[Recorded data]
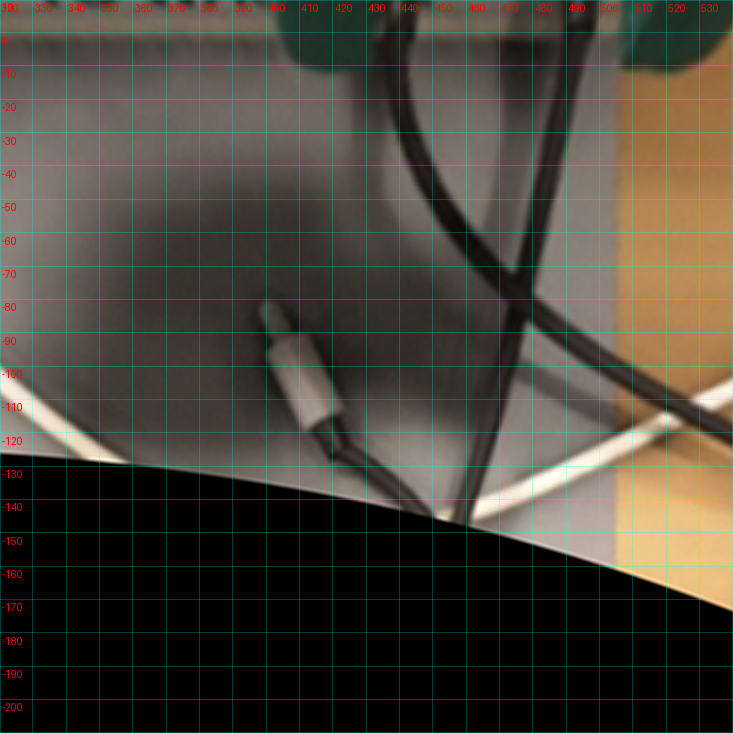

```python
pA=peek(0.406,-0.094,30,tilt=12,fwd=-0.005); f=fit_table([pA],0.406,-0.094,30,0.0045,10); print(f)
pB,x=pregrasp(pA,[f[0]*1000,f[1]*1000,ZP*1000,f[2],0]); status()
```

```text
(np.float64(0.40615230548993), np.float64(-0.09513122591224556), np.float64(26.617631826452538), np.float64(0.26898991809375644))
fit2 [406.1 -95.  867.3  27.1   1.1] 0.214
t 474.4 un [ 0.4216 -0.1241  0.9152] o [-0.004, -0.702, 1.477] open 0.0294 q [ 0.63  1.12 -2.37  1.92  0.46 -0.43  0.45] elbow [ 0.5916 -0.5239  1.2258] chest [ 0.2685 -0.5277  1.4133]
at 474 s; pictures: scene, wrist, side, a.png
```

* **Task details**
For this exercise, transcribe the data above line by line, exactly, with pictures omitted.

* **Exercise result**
```python
pA=peek(0.406,-0.094,30,tilt=12,fwd=-0.005); f=fit_table([pA],0.406,-0.094,30,0.0045,10); print(f)
pB,x=pregrasp(pA,[f[0]*1000,f[1]*1000,ZP*1000,f[2],0]); status()
```

```text
(np.float64(0.40615230548993), np.float64(-0.09513122591224556), np.float64(26.617631826452538), np.float64(0.26898991809375644))
fit2 [406.1 -95.  867.3  27.1   1.1] 0.214
t 474.4 un [ 0.4216 -0.1241  0.9152] o [-0.004, -0.702, 1.477] open 0.0294 q [ 0.63  1.12 -2.37  1.92  0.46 -0.43  0.45] elbow [ 0.5916 -0.5239  1.2258] chest [ 0.2685 -0.5277  1.4133]
at 474 s; pictures: scene, wrist, side, a.png
```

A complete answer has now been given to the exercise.